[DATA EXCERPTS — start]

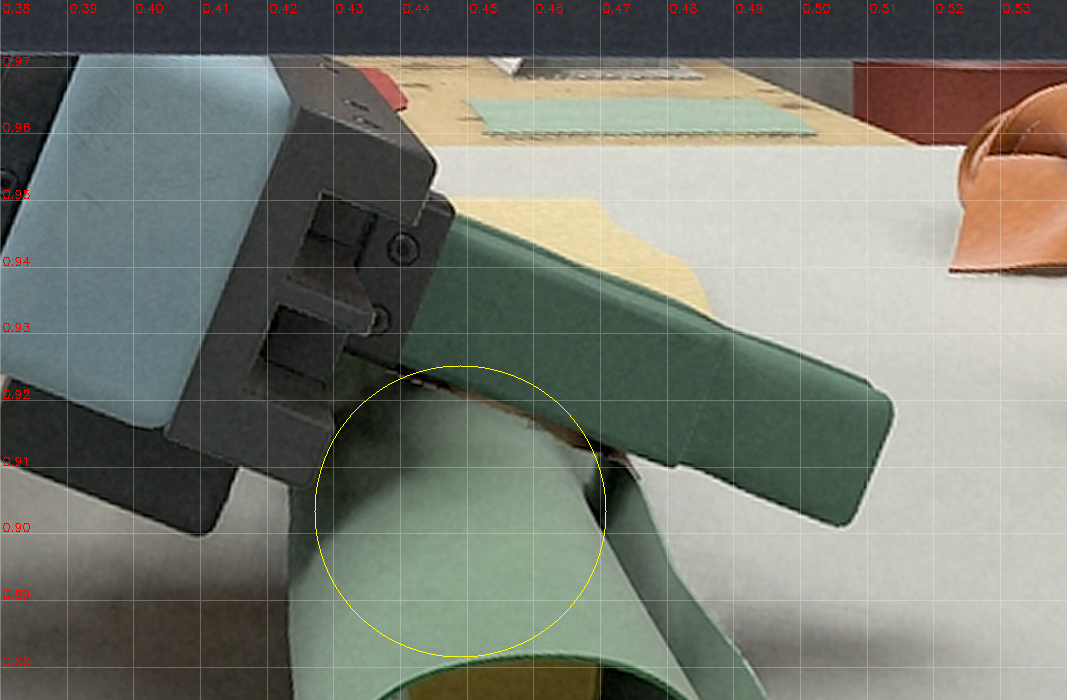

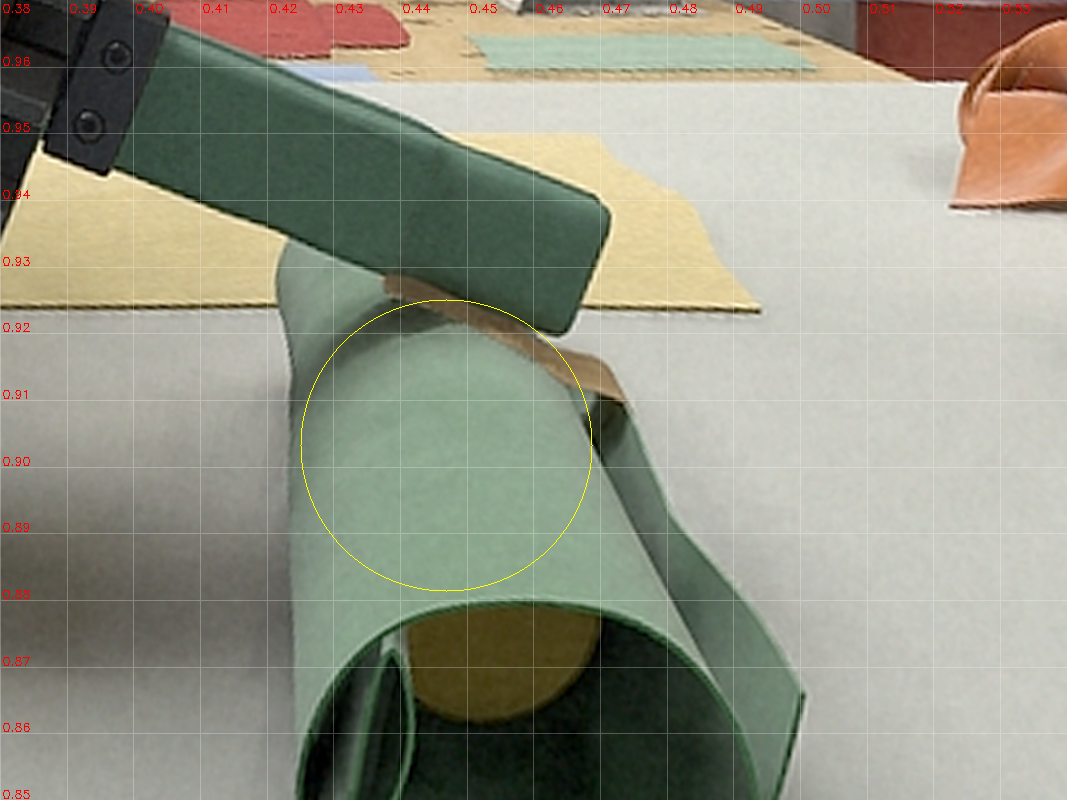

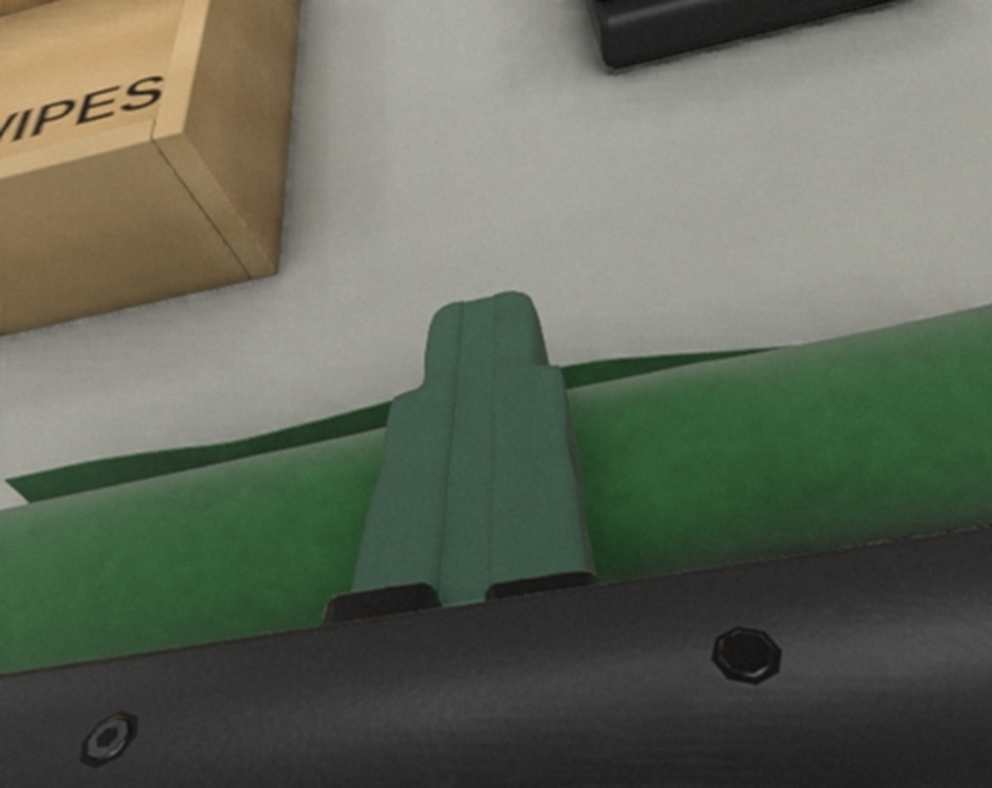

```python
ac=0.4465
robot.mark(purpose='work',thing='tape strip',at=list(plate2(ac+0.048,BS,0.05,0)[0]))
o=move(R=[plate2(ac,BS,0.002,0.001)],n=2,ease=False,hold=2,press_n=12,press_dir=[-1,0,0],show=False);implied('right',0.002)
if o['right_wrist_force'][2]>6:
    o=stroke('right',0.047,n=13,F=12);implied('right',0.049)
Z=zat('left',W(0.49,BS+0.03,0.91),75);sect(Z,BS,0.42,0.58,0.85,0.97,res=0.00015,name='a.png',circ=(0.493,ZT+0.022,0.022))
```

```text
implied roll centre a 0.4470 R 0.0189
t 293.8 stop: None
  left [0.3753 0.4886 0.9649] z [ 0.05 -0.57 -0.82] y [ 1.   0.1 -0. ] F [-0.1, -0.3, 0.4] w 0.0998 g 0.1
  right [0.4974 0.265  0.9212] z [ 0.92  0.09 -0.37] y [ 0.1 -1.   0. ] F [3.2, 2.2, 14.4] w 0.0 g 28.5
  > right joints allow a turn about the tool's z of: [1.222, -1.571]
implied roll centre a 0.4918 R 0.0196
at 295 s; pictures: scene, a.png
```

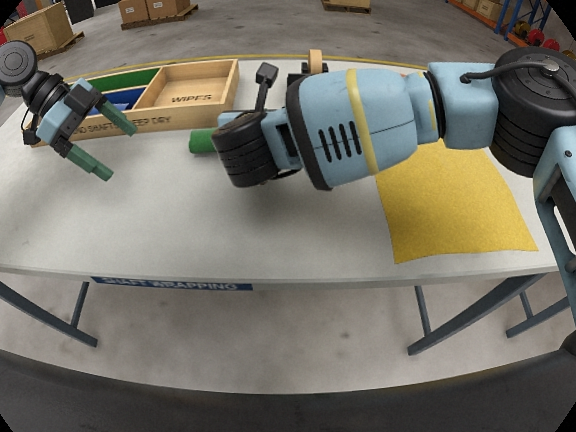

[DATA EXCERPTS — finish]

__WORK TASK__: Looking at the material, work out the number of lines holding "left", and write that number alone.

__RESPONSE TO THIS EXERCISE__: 2